Lionel Messi, who had scored one of his best goals only a few days earlier against Athletic in Bilbao, was never came off the bench. Pep Guardiola had left the previous summer.

No one on the pitch was spared, aside from the adored Andres Iniesta and Xavi Hernandez, who were withdrawn by the middle of the second half. It was as big an indication as any that Barcelona had meekly surrendered.

The final score was 3-0 for Bayern, and a humiliating aggregate loss of 7-0 for Barcelona.

The verdict was unanimous. Tiki-taka, that silliest of tags, was dead. Barcelona, the critics agreed, had been “found out”. No so much “more than a club”, but no more a club, if you believed the backlash.

Football, however, is never as black and white as the fans and media want it to be.

Exactly two years on, it is now Barcelona lording it over Bayern, 5-3 on aggregate.

When Mehdi Benatia scored a sixth-minute goal, a Bayern miracle comeback seemed possible.
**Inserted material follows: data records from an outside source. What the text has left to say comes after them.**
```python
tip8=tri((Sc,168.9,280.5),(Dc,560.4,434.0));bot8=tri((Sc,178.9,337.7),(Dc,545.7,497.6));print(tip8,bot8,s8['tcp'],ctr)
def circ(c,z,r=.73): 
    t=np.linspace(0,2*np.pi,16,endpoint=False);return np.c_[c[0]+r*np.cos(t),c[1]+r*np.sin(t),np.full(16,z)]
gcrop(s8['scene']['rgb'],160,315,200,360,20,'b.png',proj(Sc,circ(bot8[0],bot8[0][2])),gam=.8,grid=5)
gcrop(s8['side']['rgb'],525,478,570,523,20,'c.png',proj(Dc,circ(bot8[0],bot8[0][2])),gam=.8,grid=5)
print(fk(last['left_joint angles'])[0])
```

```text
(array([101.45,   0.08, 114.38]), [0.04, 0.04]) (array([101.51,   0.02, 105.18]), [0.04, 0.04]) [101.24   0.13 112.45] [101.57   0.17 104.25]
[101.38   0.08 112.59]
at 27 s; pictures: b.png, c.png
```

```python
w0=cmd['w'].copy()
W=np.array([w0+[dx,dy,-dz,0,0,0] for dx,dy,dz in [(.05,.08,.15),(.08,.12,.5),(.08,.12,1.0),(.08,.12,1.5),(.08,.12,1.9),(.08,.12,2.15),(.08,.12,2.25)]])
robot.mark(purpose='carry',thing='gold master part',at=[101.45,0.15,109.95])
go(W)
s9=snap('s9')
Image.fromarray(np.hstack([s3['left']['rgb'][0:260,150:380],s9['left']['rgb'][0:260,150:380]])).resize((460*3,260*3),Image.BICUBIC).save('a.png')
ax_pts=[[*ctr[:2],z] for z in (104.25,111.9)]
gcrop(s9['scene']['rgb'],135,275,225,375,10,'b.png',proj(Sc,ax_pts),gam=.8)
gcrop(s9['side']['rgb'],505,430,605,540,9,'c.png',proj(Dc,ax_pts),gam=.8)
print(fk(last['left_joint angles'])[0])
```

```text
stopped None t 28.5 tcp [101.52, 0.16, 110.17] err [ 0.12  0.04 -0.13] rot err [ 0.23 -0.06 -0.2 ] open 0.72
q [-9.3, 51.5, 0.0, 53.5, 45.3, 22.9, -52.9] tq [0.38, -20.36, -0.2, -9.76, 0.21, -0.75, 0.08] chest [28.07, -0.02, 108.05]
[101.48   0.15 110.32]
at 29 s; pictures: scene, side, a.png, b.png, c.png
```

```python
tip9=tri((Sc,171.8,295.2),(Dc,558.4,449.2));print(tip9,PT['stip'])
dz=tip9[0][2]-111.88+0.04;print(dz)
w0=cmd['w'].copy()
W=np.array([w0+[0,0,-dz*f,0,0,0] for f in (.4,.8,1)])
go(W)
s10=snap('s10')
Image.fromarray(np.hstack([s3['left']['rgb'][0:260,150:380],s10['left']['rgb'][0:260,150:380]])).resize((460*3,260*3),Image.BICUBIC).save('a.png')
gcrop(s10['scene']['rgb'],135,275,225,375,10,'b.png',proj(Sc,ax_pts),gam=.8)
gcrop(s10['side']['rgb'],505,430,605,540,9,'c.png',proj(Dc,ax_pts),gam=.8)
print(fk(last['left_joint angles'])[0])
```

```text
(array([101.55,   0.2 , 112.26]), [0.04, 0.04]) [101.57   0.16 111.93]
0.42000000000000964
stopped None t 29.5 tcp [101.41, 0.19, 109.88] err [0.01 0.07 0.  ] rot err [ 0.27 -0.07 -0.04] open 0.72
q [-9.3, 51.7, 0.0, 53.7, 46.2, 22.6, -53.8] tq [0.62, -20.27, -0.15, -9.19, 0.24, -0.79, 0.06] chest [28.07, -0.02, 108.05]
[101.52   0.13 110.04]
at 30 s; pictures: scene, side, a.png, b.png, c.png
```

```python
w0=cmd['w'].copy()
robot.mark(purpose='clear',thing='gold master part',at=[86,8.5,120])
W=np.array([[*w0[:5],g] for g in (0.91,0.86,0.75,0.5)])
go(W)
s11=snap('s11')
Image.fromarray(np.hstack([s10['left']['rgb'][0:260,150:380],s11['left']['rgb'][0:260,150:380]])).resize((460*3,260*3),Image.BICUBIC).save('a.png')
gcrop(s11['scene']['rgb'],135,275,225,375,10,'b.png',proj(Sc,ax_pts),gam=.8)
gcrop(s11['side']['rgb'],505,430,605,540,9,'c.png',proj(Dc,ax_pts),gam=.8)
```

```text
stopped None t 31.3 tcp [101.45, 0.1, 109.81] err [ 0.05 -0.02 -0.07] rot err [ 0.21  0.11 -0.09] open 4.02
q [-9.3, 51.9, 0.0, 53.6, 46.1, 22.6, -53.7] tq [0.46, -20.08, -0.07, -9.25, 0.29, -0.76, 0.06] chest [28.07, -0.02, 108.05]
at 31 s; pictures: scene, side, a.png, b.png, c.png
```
But this was not the Barcelona of 2013. And how did they resist the onslaught? By keeping possession of the ball and hitting on the break. Reports of tiki-taka’s demise had been exaggerated.

Barcelona did not hit the heights of the first leg, but they did not need to.

Barcelona’s comeuppance in 2013 was celebrated with glee by those who saw possession football as soporific. Good riddance, they said.

But could it not have been a problem with personnel, rather than system? Many players were injured, getting on or enduring a drop in intensity. A team that flirted so closely to perfection were suddenly there for the taking. Bayern in 2013 were a better football team than Barcelona.

Under Guardiola, Barcelona had perfected the art of keeping the ball, thanks to the peerless midfield trio of Iniesta, Xavi and Sergio Busquets.

In Messi, who could score a goal or two, they also had perhaps the greatest passer of all.

Much has been said about Luis Enrique playing a more direct style, with the front three of Suarez, Neymar and Messi relied upon to deliver match after match. Certainly Barcelona do not control midfield as they did under Guardiola, as the twin influences of Xavi and Iniesta have waned.

At the same time, there has hardly been a departure from the ideology that Johan Cruyff instilled into the club in the early 1990s. It is still pass, pass, pass. The opposition cannot hurt you if they do not have the ball, as Bayern and Guardiola found for long periods on Tuesday. If you have an in-form Neymar, Suarez and, above all, Messi, whose peaks correlate with Barcelona’s, then the hurt will be one way.

Barca march on to the final in Berlin, once again a dream team. Bayern, necessarily for the narrative, are in crisis.

Tiki-taka may be a worn-out, obsolete phrase, but Barcelona had not been found out in 2013 after all. They were simply taking a breather.